Presentation of medically unexplained physical symptoms (MUPS) is a common phenomenon in primary care. Of all primary care encounters, in up to a third the symptoms presented by the patient remain unexplained [1, 2]. In specialist care, these figures may even be higher, depending on the specialty . Although MUPS become persistent in only a minority (2.5%) of patients, the burden of persistent MUPS is high for both patients and doctors and for society . Patients are functionally impaired and may feel that they are not taken seriously by their general practitioner (GP) [5–7]. Furthermore, the doctor-patient relationship is often troubled and many GPs indicate that they find these patients difficult to manage [8, 9]. Also persistent MUPS may lead to high and inadequate health care utilization and high associated costs [10–12].
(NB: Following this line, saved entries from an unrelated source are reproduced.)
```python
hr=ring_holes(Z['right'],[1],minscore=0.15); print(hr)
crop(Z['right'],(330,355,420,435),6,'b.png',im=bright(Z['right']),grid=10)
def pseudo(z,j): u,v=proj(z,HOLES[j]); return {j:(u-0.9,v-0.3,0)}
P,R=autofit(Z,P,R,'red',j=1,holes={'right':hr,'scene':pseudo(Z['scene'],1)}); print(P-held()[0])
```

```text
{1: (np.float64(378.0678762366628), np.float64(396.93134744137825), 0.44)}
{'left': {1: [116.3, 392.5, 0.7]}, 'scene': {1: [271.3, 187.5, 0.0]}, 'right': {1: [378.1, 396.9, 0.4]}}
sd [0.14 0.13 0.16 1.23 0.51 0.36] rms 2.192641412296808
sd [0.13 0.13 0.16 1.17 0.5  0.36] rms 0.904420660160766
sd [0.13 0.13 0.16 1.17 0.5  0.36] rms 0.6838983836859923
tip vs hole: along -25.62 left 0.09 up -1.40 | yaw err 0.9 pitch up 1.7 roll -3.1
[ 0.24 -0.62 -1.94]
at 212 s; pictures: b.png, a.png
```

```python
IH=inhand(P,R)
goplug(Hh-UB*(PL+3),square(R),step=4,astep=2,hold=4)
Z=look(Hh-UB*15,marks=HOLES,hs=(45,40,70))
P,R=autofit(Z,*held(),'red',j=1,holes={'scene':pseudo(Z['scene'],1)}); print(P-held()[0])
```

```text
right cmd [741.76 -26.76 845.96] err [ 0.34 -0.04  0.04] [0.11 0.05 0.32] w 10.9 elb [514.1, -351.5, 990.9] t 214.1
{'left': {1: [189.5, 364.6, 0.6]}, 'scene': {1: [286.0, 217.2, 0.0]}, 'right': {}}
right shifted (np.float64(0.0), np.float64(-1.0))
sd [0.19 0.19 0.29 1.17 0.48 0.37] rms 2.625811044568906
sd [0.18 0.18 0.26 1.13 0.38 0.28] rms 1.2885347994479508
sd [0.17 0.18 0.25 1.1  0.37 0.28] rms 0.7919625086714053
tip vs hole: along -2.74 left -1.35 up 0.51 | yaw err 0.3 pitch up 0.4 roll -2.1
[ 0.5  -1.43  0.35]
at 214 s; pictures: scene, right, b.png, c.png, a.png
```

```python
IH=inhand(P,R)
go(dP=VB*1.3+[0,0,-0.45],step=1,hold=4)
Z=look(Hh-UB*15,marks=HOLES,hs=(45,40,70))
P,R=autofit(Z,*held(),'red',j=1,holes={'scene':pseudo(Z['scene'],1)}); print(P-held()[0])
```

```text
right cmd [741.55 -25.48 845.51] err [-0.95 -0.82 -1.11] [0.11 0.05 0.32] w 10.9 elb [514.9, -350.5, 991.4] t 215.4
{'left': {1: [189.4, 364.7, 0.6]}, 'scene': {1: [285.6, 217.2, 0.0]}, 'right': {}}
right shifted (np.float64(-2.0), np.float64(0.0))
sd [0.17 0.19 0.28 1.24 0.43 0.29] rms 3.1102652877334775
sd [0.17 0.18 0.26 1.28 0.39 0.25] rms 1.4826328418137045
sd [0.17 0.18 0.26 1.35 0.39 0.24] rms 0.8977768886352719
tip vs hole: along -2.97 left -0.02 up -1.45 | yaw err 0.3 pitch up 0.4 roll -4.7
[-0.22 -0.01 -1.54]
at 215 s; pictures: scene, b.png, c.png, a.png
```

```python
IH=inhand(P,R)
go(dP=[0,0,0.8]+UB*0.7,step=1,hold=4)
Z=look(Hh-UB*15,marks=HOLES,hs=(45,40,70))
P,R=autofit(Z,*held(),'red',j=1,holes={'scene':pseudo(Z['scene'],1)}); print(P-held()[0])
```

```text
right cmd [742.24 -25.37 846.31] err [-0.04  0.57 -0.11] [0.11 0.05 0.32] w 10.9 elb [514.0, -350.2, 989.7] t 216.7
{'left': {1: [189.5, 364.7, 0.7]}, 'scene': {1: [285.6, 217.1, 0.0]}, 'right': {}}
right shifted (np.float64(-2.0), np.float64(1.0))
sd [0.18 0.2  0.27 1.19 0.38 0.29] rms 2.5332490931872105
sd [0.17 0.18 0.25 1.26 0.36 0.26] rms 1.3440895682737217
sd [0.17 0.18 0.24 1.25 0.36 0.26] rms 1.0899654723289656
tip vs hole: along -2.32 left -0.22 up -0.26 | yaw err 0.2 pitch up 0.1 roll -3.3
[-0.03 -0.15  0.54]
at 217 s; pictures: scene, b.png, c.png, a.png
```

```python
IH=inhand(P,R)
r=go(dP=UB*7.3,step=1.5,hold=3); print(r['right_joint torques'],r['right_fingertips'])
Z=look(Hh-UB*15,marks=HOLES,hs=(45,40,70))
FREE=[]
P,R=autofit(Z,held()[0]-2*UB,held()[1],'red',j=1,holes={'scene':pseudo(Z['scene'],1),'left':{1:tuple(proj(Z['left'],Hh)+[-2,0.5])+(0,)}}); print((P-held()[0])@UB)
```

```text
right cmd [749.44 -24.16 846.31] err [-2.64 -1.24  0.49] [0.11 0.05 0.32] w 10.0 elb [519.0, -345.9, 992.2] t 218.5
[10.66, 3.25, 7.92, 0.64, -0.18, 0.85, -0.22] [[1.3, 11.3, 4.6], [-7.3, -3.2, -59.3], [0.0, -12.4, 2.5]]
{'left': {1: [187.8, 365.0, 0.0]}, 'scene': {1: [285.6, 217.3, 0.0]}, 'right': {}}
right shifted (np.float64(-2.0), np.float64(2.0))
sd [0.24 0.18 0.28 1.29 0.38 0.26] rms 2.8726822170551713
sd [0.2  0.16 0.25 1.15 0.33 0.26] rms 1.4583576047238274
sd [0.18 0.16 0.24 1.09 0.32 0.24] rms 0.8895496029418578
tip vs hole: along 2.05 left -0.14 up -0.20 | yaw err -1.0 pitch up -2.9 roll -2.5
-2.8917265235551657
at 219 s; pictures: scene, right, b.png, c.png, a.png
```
Early identification of patients with a higher risk of developing persistent MUPS in routine electronic medical records (EMRs) could create an opportunity for proactive and structured care, taking into account the severity of MUPS, coordinated by GPs. Awareness among GPs of their population at risk could result in more attention during consultations or in offering effective interventions like cognitive behaviour therapy at an earlier stage if appropriate . The advantage of using EMRs is that the data are directly available and no additional data collection is needed, which saves time consuming logistical procedures. Furthermore it provides a quick overview of a population at risk.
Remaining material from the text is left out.